The difficulties are also present for a black hole and for a proton.

The only way to achieve “confinement” of a proton, is to use 4d.
Black holes could require several dimensions mixed together (up to 6d). Since it is impossible to achieve equally spaced “dimples” of equal size, then the different sizes of the “dimples” is achieved by having the 2d surfaces containing several dimensions.
It is possible to reach the classical sphere packing density (12) in 6d. There will always be more unoccupied space than occupied spaces.

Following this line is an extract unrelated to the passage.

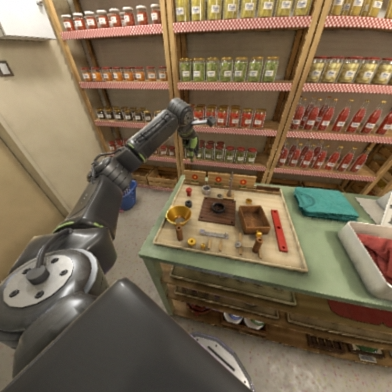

To get an idea of the packing problem on a sphere look at the engineering which has gone into the making of a golf ball.
Look at the different images at
http://www.titleist.com/golfballs/prov1.asp?bhcp=1

and the designs at
http://www.knetgolf.com/GolfBallDimp.aspx
and
http://usasearch.gov/search?input-fo....gov&x=28&y=11

Some explanations
Golf balls are usually covered with dimples in a spherically symmetrical way, and for many values of N, it is impossible to cover the golf ball uniformly without gaps.
You can get an idea of how to space dimples uniformly around a sphere by thinking about the "platonic solids" -- the tetrahedron, cube, octahedron, dodecahedron and icosahedron, and placing a dimple at the corners of an inscribed platonic solid. Variations on this theme give the corners of Buckminster Fuller's geodesic domes, and also the possible symmetrical locations of dimples on a golf ball.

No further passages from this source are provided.